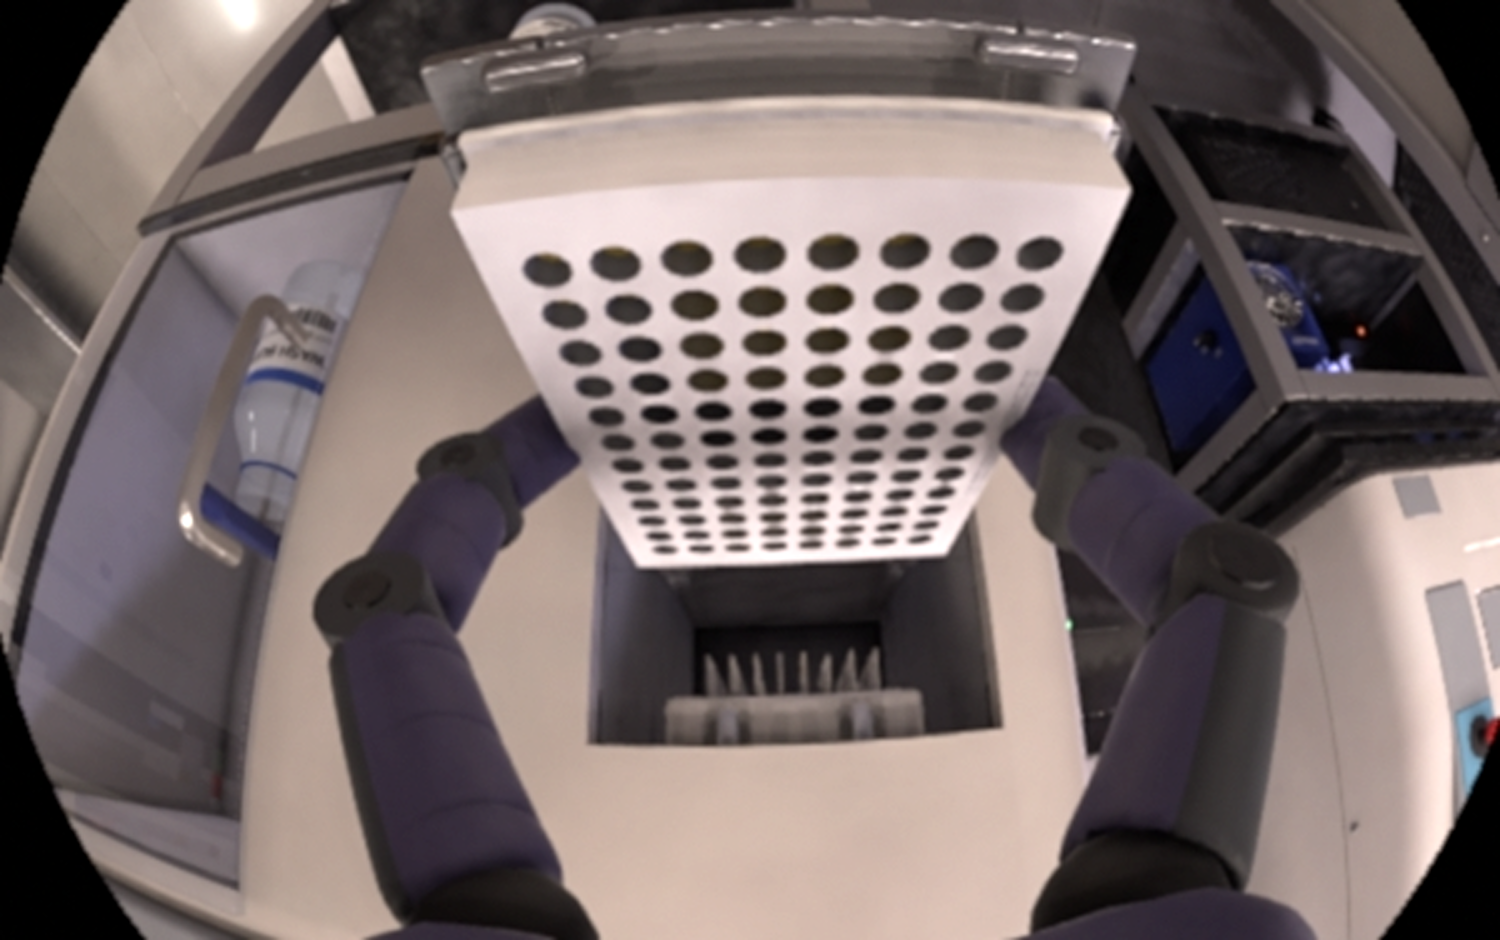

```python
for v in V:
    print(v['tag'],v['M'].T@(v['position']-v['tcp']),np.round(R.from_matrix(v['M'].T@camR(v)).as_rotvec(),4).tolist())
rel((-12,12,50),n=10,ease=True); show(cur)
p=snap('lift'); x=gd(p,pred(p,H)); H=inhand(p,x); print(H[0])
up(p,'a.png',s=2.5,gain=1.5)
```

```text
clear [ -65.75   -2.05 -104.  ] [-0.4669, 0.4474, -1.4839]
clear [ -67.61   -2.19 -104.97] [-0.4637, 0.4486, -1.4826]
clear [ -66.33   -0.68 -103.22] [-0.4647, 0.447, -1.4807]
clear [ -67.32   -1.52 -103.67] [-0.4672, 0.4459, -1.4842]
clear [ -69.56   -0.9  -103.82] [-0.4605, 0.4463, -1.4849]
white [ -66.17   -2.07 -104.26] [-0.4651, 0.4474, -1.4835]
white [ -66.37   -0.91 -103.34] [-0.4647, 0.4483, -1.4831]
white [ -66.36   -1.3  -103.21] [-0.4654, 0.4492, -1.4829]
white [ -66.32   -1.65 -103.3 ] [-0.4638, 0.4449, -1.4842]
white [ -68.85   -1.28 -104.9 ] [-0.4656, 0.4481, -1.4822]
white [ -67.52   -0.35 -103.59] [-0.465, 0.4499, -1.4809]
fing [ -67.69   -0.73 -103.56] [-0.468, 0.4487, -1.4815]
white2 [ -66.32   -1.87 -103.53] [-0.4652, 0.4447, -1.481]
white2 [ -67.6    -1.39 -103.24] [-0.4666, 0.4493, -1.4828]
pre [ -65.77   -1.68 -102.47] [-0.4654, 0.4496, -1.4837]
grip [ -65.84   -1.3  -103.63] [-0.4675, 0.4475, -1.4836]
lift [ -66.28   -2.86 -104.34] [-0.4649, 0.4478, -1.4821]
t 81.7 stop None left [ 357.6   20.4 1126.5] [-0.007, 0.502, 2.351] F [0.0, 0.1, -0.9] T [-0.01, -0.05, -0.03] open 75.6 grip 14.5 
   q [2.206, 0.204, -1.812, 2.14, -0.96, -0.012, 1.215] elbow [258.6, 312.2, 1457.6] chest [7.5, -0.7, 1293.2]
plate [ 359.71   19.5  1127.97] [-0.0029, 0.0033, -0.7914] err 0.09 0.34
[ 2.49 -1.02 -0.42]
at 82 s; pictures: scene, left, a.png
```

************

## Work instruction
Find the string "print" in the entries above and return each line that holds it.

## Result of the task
    print(v['tag'],v['M'].T@(v['position']-v['tcp']),np.round(R.from_matrix(v['M'].T@camR(v)).as_rotvec(),4).tolist())
p=snap('lift'); x=gd(p,pred(p,H)); H=inhand(p,x); print(H[0])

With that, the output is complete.